SELAIN itu, sampai di mana kekuatan hukum putusan MA Victoria
itu di Indonesia? Guru Besar Hukum Antar-Tata Hukum dan Perdata
Internasional, FHUI, Prof. Dr. Sudargo Gautama, memastikan
pihak-pihak Indonesia tidak tunduk kepada keputusan pengadilan
di luar negeri. "Dalam hukum, hal itu disebut prinsip
teritorialitas," ujar Gautama. MA Victoria bisa melakukan
penyitaan saham ADC. Tapi pelaksanaannya, kata Gautama,
tergantung di mana saham itu terdaftar. "Kalau surat saham inl
terdaftar di Indonesia, putusan MA Victoria itu sah, tapi tidak
bisa dilaksanakan," tambah Gautama lagi.
Kaligis dari Kebun Bunga mengakui pula, keputusan MA Victoria
tidak akan bisa dipaksakan di Indonesia. "Tapi ingat, kita ikut
organisasi hukum internasional dan lembaga internasional
lainnya--apa integritas negara kita akan dipertaruhkan?" ujar
Kaligis. Yang penting bagi pengacara muda ini, saham ADC tidak
dipindahtangankan lebih dulu ke pihak lain. Sampai saat ini
keinginannya itu terkabul.
Keruwetan di peradilan Australia itu, juga dialami di peradilan
Indonesia. Sita jaminan (conservatoir beslaag) yang dilakukan
Pengadilan Negeri Jakarta Timur dicabut kembali oleh Pengadilan
Tinggi atas memo Ketua Mahkamah Agung, Mudjono. Sidang pertama
20 September yang berlangsung sekitar 15 menit itu, Hakim Sunu
Wahadi menawarkan perdamaian kepada ADC (tergugat) dan PT Kebun
Bunga (penggugat) di luar persidangan. "Kalau sampai sidang
kedua 5 Oktober nanti belum juga damai, kami akan
menyidangkannya dan mempersilakan tergugat menjawab gugatan
Kebun Bunga," ujar Sunu Wahadi selesai sidang.

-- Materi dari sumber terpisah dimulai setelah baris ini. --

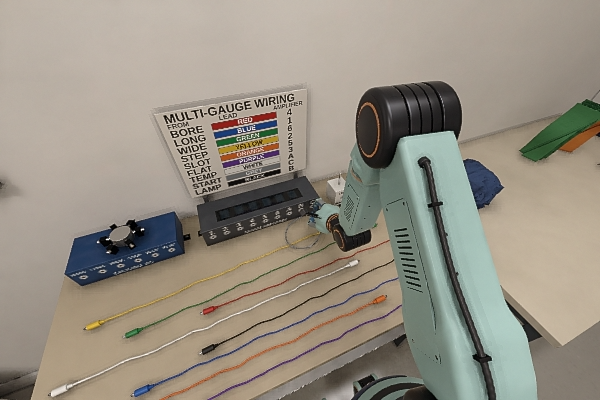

Kemungkinan sidang itu nanti bertambah runyam--bila tak jadi
damai. Karena Marison melalui kuasanya Soenarto Soerodibroto
sudah mengajukan surat intervensi (masuk ke dalam perkara yang
lagi disidangkan itu). "Kami intervertsi sebagai tergugat,
karena yang digugat Kebun Bunga menyangkut hak-hak Marison di
Indomilk," ujar Soenarto. Karena itu, selain ADC, dalam sidang
yang akan datang Marison akan tampil sebagai tergugat kedua.

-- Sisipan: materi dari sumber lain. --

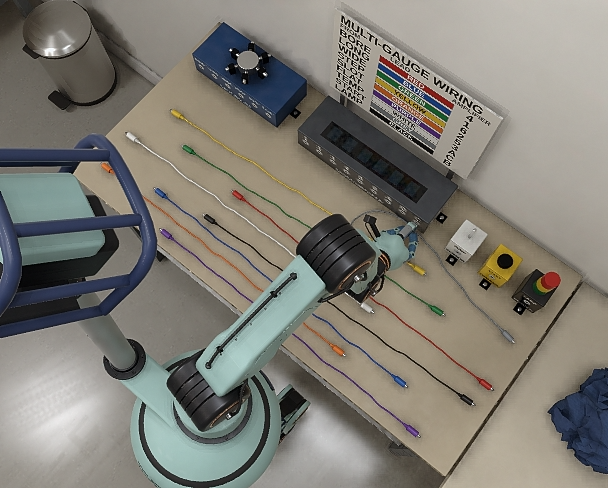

Tapi mungkinkah jalan damai akan terjadi "Usaha ke arah sana
tidak ada jeleknya," ujar Delma Juzar, kuasa ADC di Indonesia.
Tapi bagi Marison tidak segampang itu. Selain mencabut surat
gugatannya, "Singh harus mengubah tindak-tanduknya yang selama
ini menyerang Indomilk," ujar Nahar Zahiruddin, direktur utama
Marison dan Indomilk.
Tentu saja usul Nahar ini tidak enak didengar Singh. "Saya sudah
dengar dari pengacara saya. Damai, .... ehm, saya bilang go
ahead sampai tuntas, kalah atau menang itu biasa," ujar Kumar
Singh. Beberapa waktu lalu, Singh pernah rela tidak jadi membeli
saham ADC asal yang membeli saham itu Bapindo (bukan Marison)

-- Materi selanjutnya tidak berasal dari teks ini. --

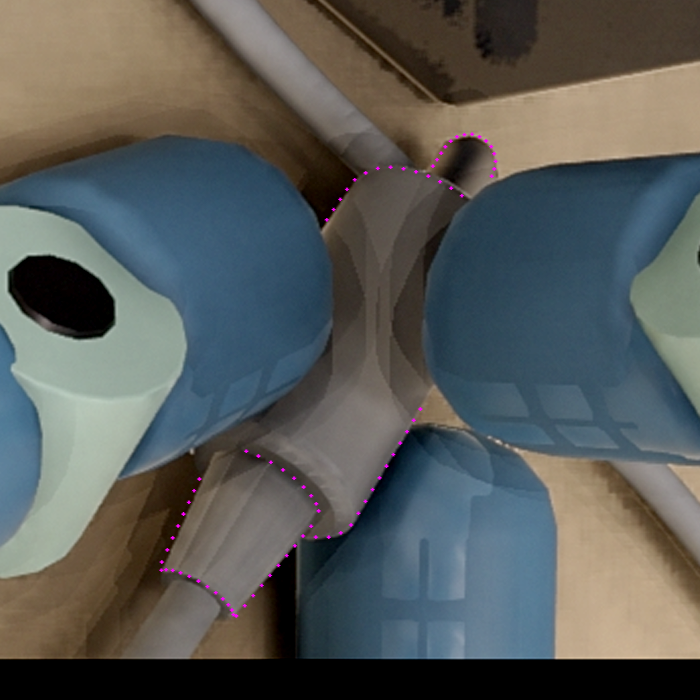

dan harus sebanyak 51% dari jumlah saham-saham itu.
Keras hatinya kedua pihak ini tak urung membuat kesal Ketua
Badan Koordinasi Penanaman Modal, Suhartoyo yang ikut sibuk
mengurus masalah Indomilk. "Sulit, kayak anak kecil saja," ujar
Suhartoyo pekan lalu. Tuntutan Singh, agar Bapindo menguasai 51%
saham Indomilk dinilai Suhartoyo keterlaluan, dan hanya
bertujuan mempermalukan Nahar saja. Sebab pemerintah sudah
setuju tak mengizinkan Nahar membeli saham ADC sebanyak 50% dan
agar dibeli Bapindo. Ia mengaku tidak sanggup mendamaikan tiga
pihak yang bersengketa itu. "Bagi pemerintah tidak soal benar.
Hilang satu, masih banyak perusahaan lain," ujar Suhartoyo yang
kelihatan sudah cukup kesal menghadapi soal itu.